T-cell and histiocyte-rich large B cell lymphoma
Hodgkinoid lymphoma with a mixed inflammatory background containing T cells and histiocytes as well as large neoplastic B cells that may have a popcorn cell or RS cell-like morphology, or may resemble conventional centroblasts or immunoblasts. The immunophenotype of these cells is similar to NLPHL popcorn cells: CD20+, PAX5+, BCL6+, CD30 neg, CD15 neg, EBV neg.
The original term of “T-cell-rich B-cell lymphoma” was
introduced to describe a variety of B-cell lymphomas with
a prominent T-cell reaction mimicking T-cell lymphoma.
Molecularly, shares X chromosome gains and short arm 17 losses with NLPHL.
Progressive transformation of germinal centers
Form of reactive nodal hyperplasia that may be mistaken for a Hodgkinoid lymphoma.
Often coexists with reactive follicular hyperplasia, and some areas of a true Hodgkin lymphoma may contain areas of PTGC.
Characterized by involution of mantle zone B cells with infiltration and disruption of the germinal center and expansion of the B-cell follicle, which may be marked. The end product is the replacement of the germinal center by mantle cells. Creates a nodular architecture.

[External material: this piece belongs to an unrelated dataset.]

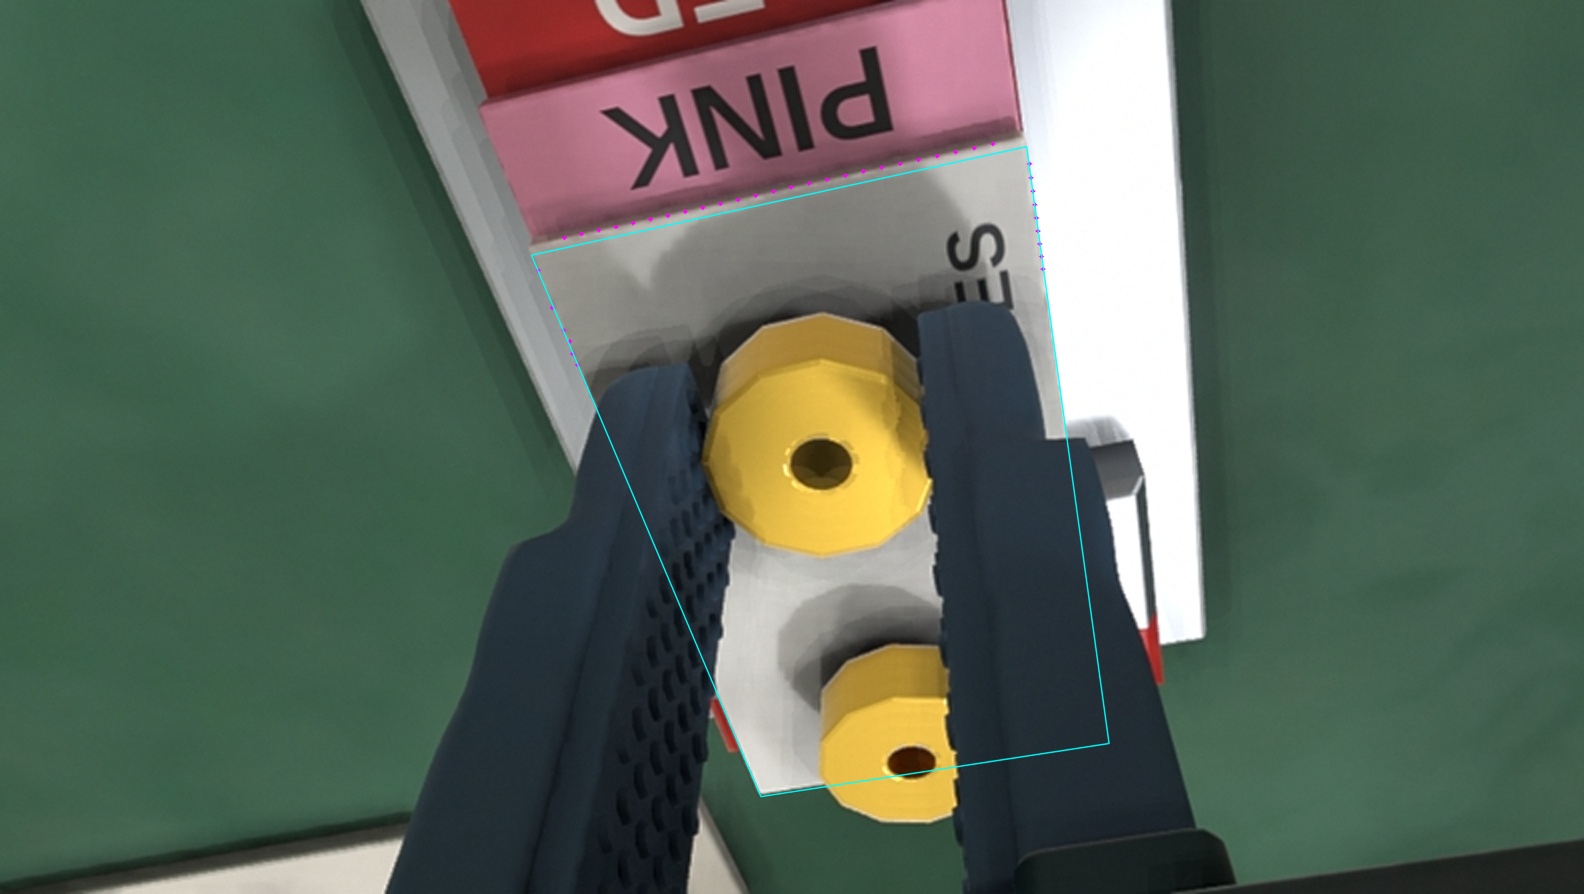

This infiltration of the GC by mantle cells is similar to what may be seen in mantle cell neoplasia in situ. You can rule this out with a CyclinD1 stain, showing that the cells are negative for cyclin D1 (caveat: cyclin D2 or D3 may substitute more rarely).
Nodal T-follicular helper cell lymphoma, angioimmunoblastic type
Note that the large, atypical, Hodgkinoid B cells here are actually just reactive immunoblasts! The real neoplastic cells are the T cells in the background.
Also note the prominent, slightly hyalinized vessels.